Stems of these cacti have ridges and grooves, but also sometimes separate tubercles on the surface. They range from globular to columnar in shape, are usually (but not always) unbranched. Spines include a central spine in the areole which is larger and often different in shape from all the other spines. Smaller, radial spines arise at the margins. Flowers, produced at the stem apex, are short, stiff, and funnel-shaped, and the fruits are fleshy and scaly, become dry at maturity in most species and (in Echinocactus) hairy.

Fishhook Barrel (Ferocactus wislizeni)


 

Needle-Spined Pineapple Cactus (Echinomastus erectocentrus)

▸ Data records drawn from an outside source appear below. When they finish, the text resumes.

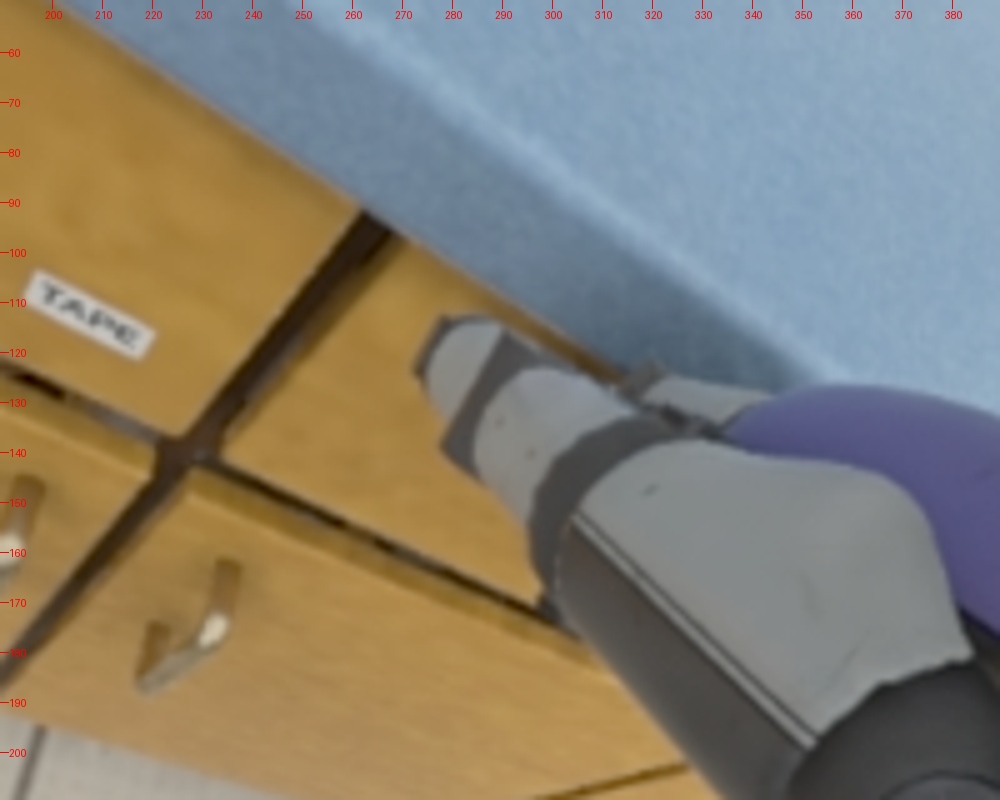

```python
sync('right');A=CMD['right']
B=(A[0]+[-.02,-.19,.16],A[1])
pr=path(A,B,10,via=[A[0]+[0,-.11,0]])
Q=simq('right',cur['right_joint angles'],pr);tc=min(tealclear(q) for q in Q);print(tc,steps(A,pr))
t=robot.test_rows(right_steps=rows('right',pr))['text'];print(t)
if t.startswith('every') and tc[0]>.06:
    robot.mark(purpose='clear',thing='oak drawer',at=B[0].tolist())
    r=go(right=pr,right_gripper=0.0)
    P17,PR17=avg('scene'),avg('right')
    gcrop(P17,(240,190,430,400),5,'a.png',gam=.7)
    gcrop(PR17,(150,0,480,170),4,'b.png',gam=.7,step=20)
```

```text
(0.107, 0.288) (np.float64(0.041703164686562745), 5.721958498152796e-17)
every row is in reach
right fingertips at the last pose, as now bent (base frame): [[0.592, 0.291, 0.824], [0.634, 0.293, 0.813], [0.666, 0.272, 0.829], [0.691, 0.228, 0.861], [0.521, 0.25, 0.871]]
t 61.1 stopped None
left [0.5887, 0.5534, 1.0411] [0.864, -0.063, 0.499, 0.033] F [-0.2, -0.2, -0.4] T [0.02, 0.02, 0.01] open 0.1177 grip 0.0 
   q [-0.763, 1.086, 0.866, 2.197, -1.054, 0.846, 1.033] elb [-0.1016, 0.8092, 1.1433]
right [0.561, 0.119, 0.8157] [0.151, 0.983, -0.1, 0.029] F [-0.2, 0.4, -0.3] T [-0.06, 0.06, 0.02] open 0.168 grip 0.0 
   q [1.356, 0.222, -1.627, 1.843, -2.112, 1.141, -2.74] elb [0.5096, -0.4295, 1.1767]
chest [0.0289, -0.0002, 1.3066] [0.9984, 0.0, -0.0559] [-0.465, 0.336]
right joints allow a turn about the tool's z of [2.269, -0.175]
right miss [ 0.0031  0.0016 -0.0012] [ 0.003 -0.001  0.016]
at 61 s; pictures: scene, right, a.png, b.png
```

[also called "Sclerocactus erectocentrus" and (by Lyman 1969) Neolloydia erectocentra]

 

3) Hedgehog cacti (Echinocereus spp)

Stems have ridges and grooves on the surface. Flowers are produced below the stem-apex, each just above a mature spiny areole and bursting the epidermis of the stem as it grows. Fruit is spiny.

 

4) Mammilaria spp.

Stems of Mammilaria have unconnnected tubercles on the surface. Flowers appear at the side of the stem, among older tubercles, having no surface conection with the areoles. Fruits lack hairs, scales, or spines.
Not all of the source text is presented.